Twenty Prayers after Newtown

December 15, 2012

As I prayed today for the families of those 20 children killed in Newtown, I found my prayers felt a little too vague, even as I prayed for peace and strength and courage for “all of them.”  So I decided to think about and try to imagine some possible last moments those children may have had with their families on the morning of December 14…last moments that will be forever etched in the hearts of minds of those left behind.  And so I prayed:

a prayer for the mother who lovingly packed her little boy’s lunch and kissed him good-bye as he hopped on the bus

a prayer for the father who walked his daughter to the bus stop and waved with a warm smile as she drove away

a prayer for the older sister who teased her younger brother and scoffed at his fears of not doing well on his vocabulary test

a prayer for the father who spoke gruffly to his son because he was day-dreaming instead of eating his breakfast

a prayer for the older brother who gave his little sis a high five as she grabbed her backpack and raced out the door

a prayer for the mother who reminded her son to be very, very careful crossing the street and not ever to talk to a stranger

a prayer for the grandmother who texted her grandson as she did every morning to say, “hope u have a really nice day”

a prayer for the mother who resented having to get up so early and couldn’t wait for her daughter to go out the door so she could go back to her warm covers

a prayer for the father who teasingly pulled his daughter’s braids and told her “how pretty you look today”

a prayer for the little brother who watched his big sister pack up her books and wondered when he would ever be lucky enough to go to school

a prayer for the mother and father who stood together at the window and beamed their pride and love as their daughter waved from the front yard

a prayer for the mother who was worried about her son’s cough—should she let him go to school or not…?

a prayer for the father who said to his son who didn’t much like his breakfast, “When are you going to grow up and stop whining about everything?”

a prayer for the mother who hugged her child and told her she couldn’t wait to see her after school

a prayer for the older brother who told his little sister that he thought she looked pretty silly in that bright orange hat

a prayer for the grandfather who couldn’t leave his chair but called out to his granddaughter a hearty “good-bye and don’t forget to be good”

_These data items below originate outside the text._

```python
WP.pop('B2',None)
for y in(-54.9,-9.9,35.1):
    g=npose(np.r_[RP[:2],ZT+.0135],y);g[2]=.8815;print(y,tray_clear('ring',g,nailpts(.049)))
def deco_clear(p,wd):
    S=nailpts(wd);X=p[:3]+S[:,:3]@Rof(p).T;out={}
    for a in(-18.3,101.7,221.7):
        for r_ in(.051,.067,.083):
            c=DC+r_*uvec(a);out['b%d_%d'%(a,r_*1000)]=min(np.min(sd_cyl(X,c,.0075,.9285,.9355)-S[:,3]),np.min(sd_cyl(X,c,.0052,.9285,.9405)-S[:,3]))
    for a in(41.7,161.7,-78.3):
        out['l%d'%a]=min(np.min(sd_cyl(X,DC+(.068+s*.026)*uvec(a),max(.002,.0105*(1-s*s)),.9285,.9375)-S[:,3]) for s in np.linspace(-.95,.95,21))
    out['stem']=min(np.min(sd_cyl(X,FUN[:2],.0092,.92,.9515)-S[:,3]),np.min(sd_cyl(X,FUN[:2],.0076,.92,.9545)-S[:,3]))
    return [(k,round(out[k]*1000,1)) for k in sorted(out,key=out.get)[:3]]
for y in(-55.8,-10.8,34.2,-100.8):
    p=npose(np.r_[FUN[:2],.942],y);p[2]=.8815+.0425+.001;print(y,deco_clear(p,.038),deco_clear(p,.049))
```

a prayer for the mother and father who scowled at each other across their cups of coffee and failed to see their daughter’s un-ease with their angry silence

a prayer for the baby who giggled with glee as his big brother tickled his stomach on his way out the door

a prayer for the father who kidded with his son and told him not to tease the girls too much

a prayer for the father and mother who each gave their daughter a big bear hug and told her how much they loved her

And then I prayed for all of us, that we might have greater patience, greater love, and a greater awareness of the treasure of each moment we have with those we love.

5 thoughts on “Twenty Prayers after Newtown

  1. Thank you, Norm. We’ve all struggled, I think, to find ways to deal with this terrible tragedy. It helped me to simply try to imagine all of these scenarios–the families became just a little more real for me this way.